私も初日を見ました。とてもよかった。キャラクターの造りが細かくて面白かった。合唱も美しかったです。二期会の宣伝では「ヒューマニズム溢れるグートの演出が、感動のラストへと誘う」とあったので、どういうことになるのかな、と思っていました。「兄弟」の和解だったのか...私はラストをしみじみと見ました。許しとか、互いに愛し合う、というのが元々のキリストの教えの根幹ですから、それを実現したラストは確かに感動的ではありますが、殺風景な部屋での老いた兄弟の淋しげな雰囲気の和解だったので、旧世代の倫理の没落とも取れますね。そしてパルジファルは神父のグルネマンツから洗礼を受け、兵隊姿になって一人前になる。これはすごいアイロニーだな、と感じました。確かに、年代的には独裁者の軍人になることが予想できます。

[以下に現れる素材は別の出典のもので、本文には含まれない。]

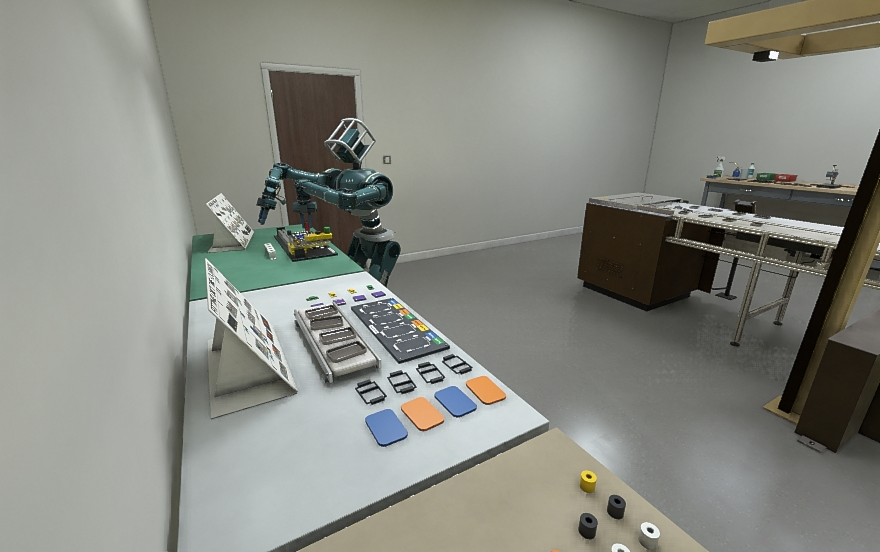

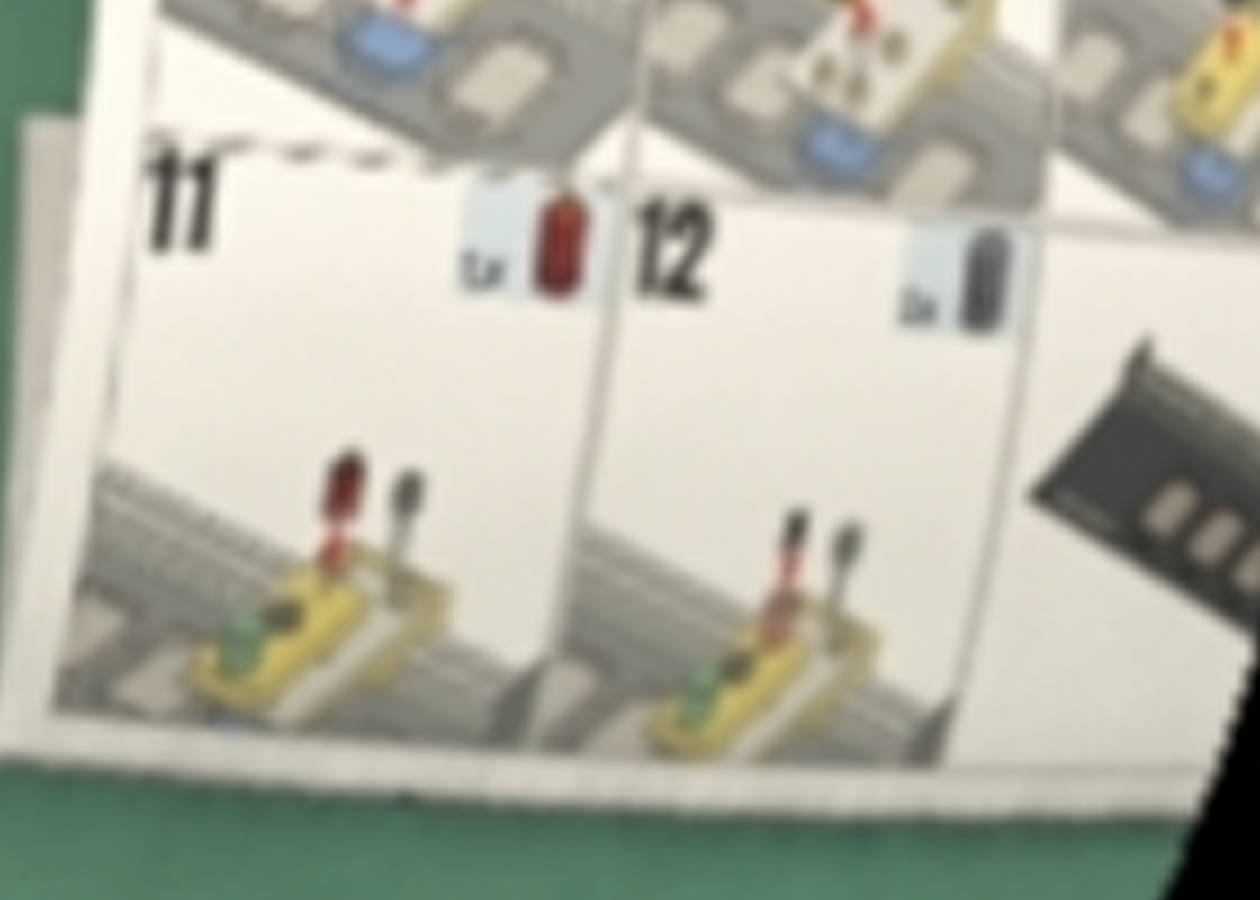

グートという人は階段と黙役(ダンサー)をよく使うのですね。
ところで第二幕の魔法の花園の場の赤提灯には笑ってしまいました。ジャポニズム?

まさに「ライフワーク」ですね

いけのめと申します。15日の第二回を見ました。
おっしゃるとおり、素晴らしかったです。
私も2000年の尼崎、2005年のシティフィルについで
3回目ですが、毎回素晴らしいですね。
飯守氏のまさにライフワークだと思いました。
インバルのマーラーも、16日に行ったのですが、
これまた凄い公演。25年前のサントリーホールでの名演を思い出しました。
インバルにとってのマーラーも、ライフワークなのでしょう。
こういった巨匠のライフワークが連日楽しめる音楽環境は
本当にありがたいです。
インバルにはもっと日本で活躍して欲しかったのですが、
2014年で退任とは、寂しいですね。
今回が最後のマーラーチクルスになるのでしょう。
その分まで、飯守氏のワーグナーには、今後も期待しています。